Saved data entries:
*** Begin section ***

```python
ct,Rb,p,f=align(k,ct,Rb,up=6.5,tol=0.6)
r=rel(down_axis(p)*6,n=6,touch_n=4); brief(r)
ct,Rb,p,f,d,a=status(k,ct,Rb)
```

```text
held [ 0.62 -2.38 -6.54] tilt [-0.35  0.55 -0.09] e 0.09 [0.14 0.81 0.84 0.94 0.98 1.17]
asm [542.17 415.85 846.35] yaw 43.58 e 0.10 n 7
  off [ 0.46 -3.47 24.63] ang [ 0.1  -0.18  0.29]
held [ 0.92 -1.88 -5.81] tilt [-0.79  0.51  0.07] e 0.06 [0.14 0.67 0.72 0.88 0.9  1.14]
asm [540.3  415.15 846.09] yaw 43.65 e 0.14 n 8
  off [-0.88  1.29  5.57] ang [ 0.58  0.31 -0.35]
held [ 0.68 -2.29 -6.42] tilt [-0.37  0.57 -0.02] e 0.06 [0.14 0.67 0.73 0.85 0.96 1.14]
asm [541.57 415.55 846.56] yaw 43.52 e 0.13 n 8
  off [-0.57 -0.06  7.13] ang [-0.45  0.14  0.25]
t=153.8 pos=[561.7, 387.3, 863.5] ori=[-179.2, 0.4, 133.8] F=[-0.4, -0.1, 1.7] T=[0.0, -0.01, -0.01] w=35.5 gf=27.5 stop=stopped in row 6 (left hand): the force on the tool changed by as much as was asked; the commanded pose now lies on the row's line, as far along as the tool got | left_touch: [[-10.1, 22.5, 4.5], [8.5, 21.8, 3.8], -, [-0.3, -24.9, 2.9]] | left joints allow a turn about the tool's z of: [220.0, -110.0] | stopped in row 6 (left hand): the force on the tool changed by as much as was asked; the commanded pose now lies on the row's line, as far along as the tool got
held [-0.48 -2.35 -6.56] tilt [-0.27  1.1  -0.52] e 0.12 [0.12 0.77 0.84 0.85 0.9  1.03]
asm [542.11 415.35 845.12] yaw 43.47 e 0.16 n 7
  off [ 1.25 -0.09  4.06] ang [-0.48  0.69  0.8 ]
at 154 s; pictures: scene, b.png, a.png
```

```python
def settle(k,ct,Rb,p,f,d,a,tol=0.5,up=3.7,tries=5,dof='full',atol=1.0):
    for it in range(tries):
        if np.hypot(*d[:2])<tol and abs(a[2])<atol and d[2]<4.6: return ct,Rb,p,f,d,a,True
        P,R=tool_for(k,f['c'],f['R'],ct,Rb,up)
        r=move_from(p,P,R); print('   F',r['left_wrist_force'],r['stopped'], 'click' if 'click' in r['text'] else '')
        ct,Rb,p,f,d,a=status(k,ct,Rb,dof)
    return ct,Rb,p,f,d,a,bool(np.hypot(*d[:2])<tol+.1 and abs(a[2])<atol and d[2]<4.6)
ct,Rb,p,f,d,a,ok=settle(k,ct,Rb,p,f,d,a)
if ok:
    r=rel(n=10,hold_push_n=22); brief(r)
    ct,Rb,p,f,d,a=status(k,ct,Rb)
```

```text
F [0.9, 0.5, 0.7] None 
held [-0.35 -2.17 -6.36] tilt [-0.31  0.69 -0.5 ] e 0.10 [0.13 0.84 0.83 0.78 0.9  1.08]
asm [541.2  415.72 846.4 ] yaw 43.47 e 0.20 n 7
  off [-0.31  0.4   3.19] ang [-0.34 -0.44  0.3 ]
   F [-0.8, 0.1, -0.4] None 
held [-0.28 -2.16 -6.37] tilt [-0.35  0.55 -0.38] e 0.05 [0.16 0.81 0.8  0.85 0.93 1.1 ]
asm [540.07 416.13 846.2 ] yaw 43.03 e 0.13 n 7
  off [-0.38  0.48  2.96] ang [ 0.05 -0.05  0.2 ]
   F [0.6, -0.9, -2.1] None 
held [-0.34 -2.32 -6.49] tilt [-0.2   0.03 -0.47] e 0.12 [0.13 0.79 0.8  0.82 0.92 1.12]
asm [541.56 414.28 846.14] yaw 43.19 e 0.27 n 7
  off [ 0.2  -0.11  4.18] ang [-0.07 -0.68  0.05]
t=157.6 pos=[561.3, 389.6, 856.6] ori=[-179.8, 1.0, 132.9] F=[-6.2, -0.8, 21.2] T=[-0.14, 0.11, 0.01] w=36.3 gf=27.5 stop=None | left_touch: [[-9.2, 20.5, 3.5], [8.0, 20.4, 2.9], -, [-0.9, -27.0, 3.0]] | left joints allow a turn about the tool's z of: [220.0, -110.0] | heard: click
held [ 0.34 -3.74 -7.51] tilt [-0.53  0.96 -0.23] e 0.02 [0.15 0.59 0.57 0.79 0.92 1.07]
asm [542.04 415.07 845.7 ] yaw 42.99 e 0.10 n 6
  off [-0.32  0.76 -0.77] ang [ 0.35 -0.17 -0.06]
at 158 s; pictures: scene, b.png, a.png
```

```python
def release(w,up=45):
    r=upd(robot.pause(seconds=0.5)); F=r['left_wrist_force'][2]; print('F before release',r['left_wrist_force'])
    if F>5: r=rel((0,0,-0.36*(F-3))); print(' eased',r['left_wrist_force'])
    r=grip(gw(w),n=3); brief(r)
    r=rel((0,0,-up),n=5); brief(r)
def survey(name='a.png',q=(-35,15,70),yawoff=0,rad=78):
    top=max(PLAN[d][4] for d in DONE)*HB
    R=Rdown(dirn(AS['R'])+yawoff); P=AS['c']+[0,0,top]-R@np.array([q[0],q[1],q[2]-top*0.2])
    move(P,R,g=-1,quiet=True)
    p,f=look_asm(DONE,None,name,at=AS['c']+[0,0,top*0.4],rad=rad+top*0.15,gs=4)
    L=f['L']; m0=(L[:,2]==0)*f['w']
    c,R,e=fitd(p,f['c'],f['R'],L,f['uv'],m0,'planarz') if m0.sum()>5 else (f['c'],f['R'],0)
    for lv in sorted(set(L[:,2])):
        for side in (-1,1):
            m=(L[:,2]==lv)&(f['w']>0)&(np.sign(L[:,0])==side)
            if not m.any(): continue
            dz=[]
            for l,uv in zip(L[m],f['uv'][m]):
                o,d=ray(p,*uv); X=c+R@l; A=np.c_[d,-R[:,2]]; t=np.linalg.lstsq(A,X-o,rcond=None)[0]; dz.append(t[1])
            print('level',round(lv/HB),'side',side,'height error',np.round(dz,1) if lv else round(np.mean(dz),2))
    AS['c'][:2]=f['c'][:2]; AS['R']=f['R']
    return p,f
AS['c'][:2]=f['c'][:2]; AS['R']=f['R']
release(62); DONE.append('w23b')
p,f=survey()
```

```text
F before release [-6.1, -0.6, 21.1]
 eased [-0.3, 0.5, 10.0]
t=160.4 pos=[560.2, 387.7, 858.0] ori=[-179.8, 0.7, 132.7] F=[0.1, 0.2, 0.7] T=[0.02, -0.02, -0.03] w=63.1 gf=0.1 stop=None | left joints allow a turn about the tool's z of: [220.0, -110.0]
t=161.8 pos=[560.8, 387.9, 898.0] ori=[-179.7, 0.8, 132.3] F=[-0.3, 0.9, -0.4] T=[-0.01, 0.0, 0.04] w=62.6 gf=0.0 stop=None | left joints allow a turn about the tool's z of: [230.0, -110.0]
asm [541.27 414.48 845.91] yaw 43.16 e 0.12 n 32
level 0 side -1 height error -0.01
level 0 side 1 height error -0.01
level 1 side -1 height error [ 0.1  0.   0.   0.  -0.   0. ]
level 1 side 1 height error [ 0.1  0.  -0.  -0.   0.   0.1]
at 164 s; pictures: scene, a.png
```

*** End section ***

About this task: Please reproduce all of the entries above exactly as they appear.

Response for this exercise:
```python
ct,Rb,p,f=align(k,ct,Rb,up=6.5,tol=0.6)
r=rel(down_axis(p)*6,n=6,touch_n=4); brief(r)
ct,Rb,p,f,d,a=status(k,ct,Rb)
```

```text
held [ 0.62 -2.38 -6.54] tilt [-0.35  0.55 -0.09] e 0.09 [0.14 0.81 0.84 0.94 0.98 1.17]
asm [542.17 415.85 846.35] yaw 43.58 e 0.10 n 7
  off [ 0.46 -3.47 24.63] ang [ 0.1  -0.18  0.29]
held [ 0.92 -1.88 -5.81] tilt [-0.79  0.51  0.07] e 0.06 [0.14 0.67 0.72 0.88 0.9  1.14]
asm [540.3  415.15 846.09] yaw 43.65 e 0.14 n 8
  off [-0.88  1.29  5.57] ang [ 0.58  0.31 -0.35]
held [ 0.68 -2.29 -6.42] tilt [-0.37  0.57 -0.02] e 0.06 [0.14 0.67 0.73 0.85 0.96 1.14]
asm [541.57 415.55 846.56] yaw 43.52 e 0.13 n 8
  off [-0.57 -0.06  7.13] ang [-0.45  0.14  0.25]
t=153.8 pos=[561.7, 387.3, 863.5] ori=[-179.2, 0.4, 133.8] F=[-0.4, -0.1, 1.7] T=[0.0, -0.01, -0.01] w=35.5 gf=27.5 stop=stopped in row 6 (left hand): the force on the tool changed by as much as was asked; the commanded pose now lies on the row's line, as far along as the tool got | left_touch: [[-10.1, 22.5, 4.5], [8.5, 21.8, 3.8], -, [-0.3, -24.9, 2.9]] | left joints allow a turn about the tool's z of: [220.0, -110.0] | stopped in row 6 (left hand): the force on the tool changed by as much as was asked; the commanded pose now lies on the row's line, as far along as the tool got
held [-0.48 -2.35 -6.56] tilt [-0.27  1.1  -0.52] e 0.12 [0.12 0.77 0.84 0.85 0.9  1.03]
asm [542.11 415.35 845.12] yaw 43.47 e 0.16 n 7
  off [ 1.25 -0.09  4.06] ang [-0.48  0.69  0.8 ]
at 154 s; pictures: scene, b.png, a.png
```

```python
def settle(k,ct,Rb,p,f,d,a,tol=0.5,up=3.7,tries=5,dof='full',atol=1.0):
    for it in range(tries):
        if np.hypot(*d[:2])<tol and abs(a[2])<atol and d[2]<4.6: return ct,Rb,p,f,d,a,True
        P,R=tool_for(k,f['c'],f['R'],ct,Rb,up)
        r=move_from(p,P,R); print('   F',r['left_wrist_force'],r['stopped'], 'click' if 'click' in r['text'] else '')
        ct,Rb,p,f,d,a=status(k,ct,Rb,dof)
    return ct,Rb,p,f,d,a,bool(np.hypot(*d[:2])<tol+.1 and abs(a[2])<atol and d[2]<4.6)
ct,Rb,p,f,d,a,ok=settle(k,ct,Rb,p,f,d,a)
if ok:
    r=rel(n=10,hold_push_n=22); brief(r)
    ct,Rb,p,f,d,a=status(k,ct,Rb)
```

```text
F [0.9, 0.5, 0.7] None 
held [-0.35 -2.17 -6.36] tilt [-0.31  0.69 -0.5 ] e 0.10 [0.13 0.84 0.83 0.78 0.9  1.08]
asm [541.2  415.72 846.4 ] yaw 43.47 e 0.20 n 7
  off [-0.31  0.4   3.19] ang [-0.34 -0.44  0.3 ]
   F [-0.8, 0.1, -0.4] None 
held [-0.28 -2.16 -6.37] tilt [-0.35  0.55 -0.38] e 0.05 [0.16 0.81 0.8  0.85 0.93 1.1 ]
asm [540.07 416.13 846.2 ] yaw 43.03 e 0.13 n 7
  off [-0.38  0.48  2.96] ang [ 0.05 -0.05  0.2 ]
   F [0.6, -0.9, -2.1] None 
held [-0.34 -2.32 -6.49] tilt [-0.2   0.03 -0.47] e 0.12 [0.13 0.79 0.8  0.82 0.92 1.12]
asm [541.56 414.28 846.14] yaw 43.19 e 0.27 n 7
  off [ 0.2  -0.11  4.18] ang [-0.07 -0.68  0.05]
t=157.6 pos=[561.3, 389.6, 856.6] ori=[-179.8, 1.0, 132.9] F=[-6.2, -0.8, 21.2] T=[-0.14, 0.11, 0.01] w=36.3 gf=27.5 stop=None | left_touch: [[-9.2, 20.5, 3.5], [8.0, 20.4, 2.9], -, [-0.9, -27.0, 3.0]] | left joints allow a turn about the tool's z of: [220.0, -110.0] | heard: click
held [ 0.34 -3.74 -7.51] tilt [-0.53  0.96 -0.23] e 0.02 [0.15 0.59 0.57 0.79 0.92 1.07]
asm [542.04 415.07 845.7 ] yaw 42.99 e 0.10 n 6
  off [-0.32  0.76 -0.77] ang [ 0.35 -0.17 -0.06]
at 158 s; pictures: scene, b.png, a.png
```

```python
def release(w,up=45):
    r=upd(robot.pause(seconds=0.5)); F=r['left_wrist_force'][2]; print('F before release',r['left_wrist_force'])
    if F>5: r=rel((0,0,-0.36*(F-3))); print(' eased',r['left_wrist_force'])
    r=grip(gw(w),n=3); brief(r)
    r=rel((0,0,-up),n=5); brief(r)
def survey(name='a.png',q=(-35,15,70),yawoff=0,rad=78):
    top=max(PLAN[d][4] for d in DONE)*HB
    R=Rdown(dirn(AS['R'])+yawoff); P=AS['c']+[0,0,top]-R@np.array([q[0],q[1],q[2]-top*0.2])
    move(P,R,g=-1,quiet=True)
    p,f=look_asm(DONE,None,name,at=AS['c']+[0,0,top*0.4],rad=rad+top*0.15,gs=4)
    L=f['L']; m0=(L[:,2]==0)*f['w']
    c,R,e=fitd(p,f['c'],f['R'],L,f['uv'],m0,'planarz') if m0.sum()>5 else (f['c'],f['R'],0)
    for lv in sorted(set(L[:,2])):
        for side in (-1,1):
            m=(L[:,2]==lv)&(f['w']>0)&(np.sign(L[:,0])==side)
            if not m.any(): continue
            dz=[]
            for l,uv in zip(L[m],f['uv'][m]):
                o,d=ray(p,*uv); X=c+R@l; A=np.c_[d,-R[:,2]]; t=np.linalg.lstsq(A,X-o,rcond=None)[0]; dz.append(t[1])
            print('level',round(lv/HB),'side',side,'height error',np.round(dz,1) if lv else round(np.mean(dz),2))
    AS['c'][:2]=f['c'][:2]; AS['R']=f['R']
    return p,f
AS['c'][:2]=f['c'][:2]; AS['R']=f['R']
release(62); DONE.append('w23b')
p,f=survey()
```

```text
F before release [-6.1, -0.6, 21.1]
 eased [-0.3, 0.5, 10.0]
t=160.4 pos=[560.2, 387.7, 858.0] ori=[-179.8, 0.7, 132.7] F=[0.1, 0.2, 0.7] T=[0.02, -0.02, -0.03] w=63.1 gf=0.1 stop=None | left joints allow a turn about the tool's z of: [220.0, -110.0]
t=161.8 pos=[560.8, 387.9, 898.0] ori=[-179.7, 0.8, 132.3] F=[-0.3, 0.9, -0.4] T=[-0.01, 0.0, 0.04] w=62.6 gf=0.0 stop=None | left joints allow a turn about the tool's z of: [230.0, -110.0]
asm [541.27 414.48 845.91] yaw 43.16 e 0.12 n 32
level 0 side -1 height error -0.01
level 0 side 1 height error -0.01
level 1 side -1 height error [ 0.1  0.   0.   0.  -0.   0. ]
level 1 side 1 height error [ 0.1  0.  -0.  -0.   0.   0.1]
at 164 s; pictures: scene, a.png
```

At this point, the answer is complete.